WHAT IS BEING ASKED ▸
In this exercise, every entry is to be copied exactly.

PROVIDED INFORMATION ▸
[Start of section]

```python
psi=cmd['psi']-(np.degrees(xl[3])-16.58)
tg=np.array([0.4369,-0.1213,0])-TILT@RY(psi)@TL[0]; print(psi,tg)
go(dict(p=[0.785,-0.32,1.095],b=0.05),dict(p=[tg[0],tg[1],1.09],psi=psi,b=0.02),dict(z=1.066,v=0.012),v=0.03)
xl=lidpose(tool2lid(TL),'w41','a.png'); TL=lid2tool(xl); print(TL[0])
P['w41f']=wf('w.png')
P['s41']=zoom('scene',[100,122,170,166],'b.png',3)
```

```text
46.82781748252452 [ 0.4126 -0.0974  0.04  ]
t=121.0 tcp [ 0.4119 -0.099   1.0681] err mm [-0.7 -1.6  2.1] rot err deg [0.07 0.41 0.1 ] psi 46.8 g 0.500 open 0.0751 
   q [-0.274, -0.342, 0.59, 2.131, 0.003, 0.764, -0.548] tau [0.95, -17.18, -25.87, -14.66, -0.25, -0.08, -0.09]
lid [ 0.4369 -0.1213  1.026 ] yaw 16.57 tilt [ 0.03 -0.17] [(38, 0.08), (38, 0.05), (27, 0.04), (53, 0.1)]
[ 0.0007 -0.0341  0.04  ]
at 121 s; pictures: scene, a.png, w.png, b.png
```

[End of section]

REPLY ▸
```python
psi=cmd['psi']-(np.degrees(xl[3])-16.58)
tg=np.array([0.4369,-0.1213,0])-TILT@RY(psi)@TL[0]; print(psi,tg)
go(dict(p=[0.785,-0.32,1.095],b=0.05),dict(p=[tg[0],tg[1],1.09],psi=psi,b=0.02),dict(z=1.066,v=0.012),v=0.03)
xl=lidpose(tool2lid(TL),'w41','a.png'); TL=lid2tool(xl); print(TL[0])
P['w41f']=wf('w.png')
P['s41']=zoom('scene',[100,122,170,166],'b.png',3)
```

```text
46.82781748252452 [ 0.4126 -0.0974  0.04  ]
t=121.0 tcp [ 0.4119 -0.099   1.0681] err mm [-0.7 -1.6  2.1] rot err deg [0.07 0.41 0.1 ] psi 46.8 g 0.500 open 0.0751 
   q [-0.274, -0.342, 0.59, 2.131, 0.003, 0.764, -0.548] tau [0.95, -17.18, -25.87, -14.66, -0.25, -0.08, -0.09]
lid [ 0.4369 -0.1213  1.026 ] yaw 16.57 tilt [ 0.03 -0.17] [(38, 0.08), (38, 0.05), (27, 0.04), (53, 0.1)]
[ 0.0007 -0.0341  0.04  ]
at 121 s; pictures: scene, a.png, w.png, b.png
```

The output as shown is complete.